There’s a holler of "welcome to the Czech Republic" (before guitarist Martin removes one of its light fittings while stood on the shoulders of the crowd). They sing 'Canvey Island', with its opening line "HN-51 / killed a wild swan" on the day the disease is found in three more of the birds, dead in Dorset. Under the embassy’s textured concrete and before a audience of friends and fans and foreigners, British Sea Power emphatically demonstrate that they’ve rediscovered their mettle, that their ambitious, intelligent oeuvre encompasses far more than foliage, uniforms and songs about the sea. Of course, in case you weren’t already aware, they never were Little Englanders with a misguided memory of a quaintly imagined history, as Scott (formerly Yan) explains when I meet him and Martin (once Noble) a week before the Czech embassy gig.
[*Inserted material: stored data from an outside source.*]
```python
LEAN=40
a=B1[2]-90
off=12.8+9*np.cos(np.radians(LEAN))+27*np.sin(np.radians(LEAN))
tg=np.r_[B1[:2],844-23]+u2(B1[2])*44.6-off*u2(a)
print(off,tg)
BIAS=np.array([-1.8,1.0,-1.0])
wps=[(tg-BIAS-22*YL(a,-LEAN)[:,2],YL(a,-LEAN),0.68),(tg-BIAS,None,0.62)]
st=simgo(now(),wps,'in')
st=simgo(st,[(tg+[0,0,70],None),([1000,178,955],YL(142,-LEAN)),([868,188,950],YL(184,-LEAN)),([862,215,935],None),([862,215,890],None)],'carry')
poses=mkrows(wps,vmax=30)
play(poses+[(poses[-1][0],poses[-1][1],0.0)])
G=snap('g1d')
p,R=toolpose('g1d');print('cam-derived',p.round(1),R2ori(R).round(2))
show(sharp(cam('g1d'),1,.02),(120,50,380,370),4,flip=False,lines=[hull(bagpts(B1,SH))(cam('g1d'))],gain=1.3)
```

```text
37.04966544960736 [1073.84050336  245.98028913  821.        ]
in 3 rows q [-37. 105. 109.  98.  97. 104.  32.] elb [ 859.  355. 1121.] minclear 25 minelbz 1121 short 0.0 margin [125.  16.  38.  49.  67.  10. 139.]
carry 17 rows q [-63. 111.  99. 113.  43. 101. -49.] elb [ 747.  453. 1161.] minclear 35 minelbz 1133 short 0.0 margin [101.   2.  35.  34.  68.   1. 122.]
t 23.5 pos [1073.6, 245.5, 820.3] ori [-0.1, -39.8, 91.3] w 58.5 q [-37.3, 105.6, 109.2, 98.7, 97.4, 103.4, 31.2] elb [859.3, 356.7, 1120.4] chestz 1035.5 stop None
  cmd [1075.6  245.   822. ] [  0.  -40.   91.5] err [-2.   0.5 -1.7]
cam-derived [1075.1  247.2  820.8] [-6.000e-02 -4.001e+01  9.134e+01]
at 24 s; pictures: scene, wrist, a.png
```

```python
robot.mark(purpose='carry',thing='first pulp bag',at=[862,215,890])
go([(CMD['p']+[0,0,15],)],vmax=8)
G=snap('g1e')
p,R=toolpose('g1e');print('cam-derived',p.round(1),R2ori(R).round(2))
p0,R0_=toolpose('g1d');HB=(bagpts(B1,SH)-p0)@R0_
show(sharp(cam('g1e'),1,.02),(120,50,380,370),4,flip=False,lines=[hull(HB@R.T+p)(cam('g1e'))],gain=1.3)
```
Scott: "People thought we were nostalgic for a day gone by that we wished we could live in, but that was never the case really. We were interested in looking back to learn about where we are nowadays. I think that got lost, so on Do You Like Rock Music? there was a conscious decision to include stories from the time when the record was being made."
And what stories there are. Open Season was recorded in London, apparently while staying in a Travelodge. It must be hard to be inspired when the most exciting aspect of your accommodation is the effectiveness of your trouser press. While Martin and Scott refuse to criticise their sophomore effort, you can tell the protracted and wandering recording sessions that shaped Do You Like Rock Music? were a far more enjoyable experience:
S: "It was supposed to be an adventure, we just didn't know it was going to be an epic one."
Martin: "As you're going along through these experiences you want the record to echo this journey you've been on. You'll not be satisfied with anything boring."
S: "You do this thing for a number of reasons, and one of them has to be that you have to have fun. The last record wasn't the most fun record to make, so we decided to make that the primary objective above and beyond the music, hoping that it may, in some way, infiltrate the music."
M: "It's all about thinking of creative ways of working, and knowing there must be something better than going to London and working there. So from a cottage with an open fire in the New Forest, we went to a disused water tower near Ipswich..."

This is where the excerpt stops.